The primary outcome measurement is the proportion of participants with a poor outcome at day 90 of enrollment. Poor outcome is defined as major disability (mRS ≥ 3, unable to live independently) or all-cause death. The proportion of participants with a poor outcome at hospital discharge is the key secondary outcome. Other secondary outcomes are the disability (evaluated by NIHSS, GCS, and Barthel index) at hospital discharge and the ability of activities of daily living at day 90 of enrollment evaluated by Barthel index. Outcomes are assessed independently by trained research assistants who are blind to the grouping results and clinical data. The 90-day outcomes are evaluated via telephone interviews at day 90 of enrollment (a delay of up to three days is acceptable). In cases when the patient is incapable to complete the interview, the first choice for a proxy is the spouse/live-in companion.

The sample size was set at 500 to provide at least 80% power to detect a 6% absolute risk reduction in the primary outcome for patients in the individualized BP-lowering group compared to those in the guideline-recommended control group, using a two-sided significance test with 5% type I error. The following assumptions were made: a primary outcome of 60% in the control group will be reduced to 54% in the individualized group; and there will be 10% non-adherence to the treatment protocol and 5% overall loss to follow-up.
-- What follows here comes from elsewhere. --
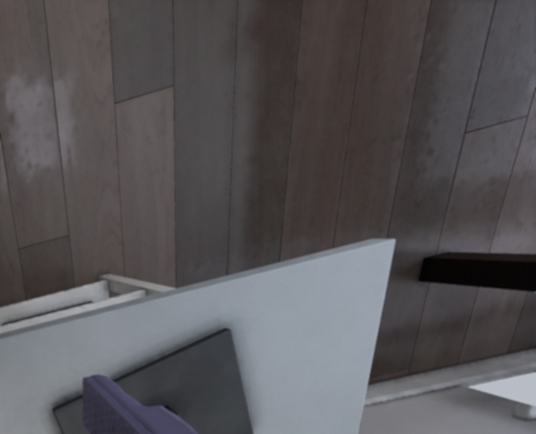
The 60% incidence of unfavorable 90-day outcome is extrapolated from one Chinese study on severe stroke (NIHSS > 10) in 2013 [17]. The 10% non-adherence rate and the absolute risk reduction in primary outcome are extrapolated from the INTERACT1&2 studies which were designed to compare the effects of two different BP-lowering strategies in acute stroke patients [8, 18].

Protocol amendments will be agreed upon with the CHASE Study Group, Sponsor and Funding Body before submission for ethical approval. Following ethical approval, protocol modifications will be communicated with relevant parties such as the trial investigators, the trial registry, and, if required, trial participants.

The results of this trial will be disseminated to a wide clinical audience (patients, health professionals, policy makers, and the general public) through publication in a high-impact international scientific journal.

The CHASE study trial was conceived and designed in 2016. At the time this manuscript was submitted, full approval by the Medical Ethics Committee has been obtained for all centers and recruitment was started. The patients’ follow-up is currently ongoing.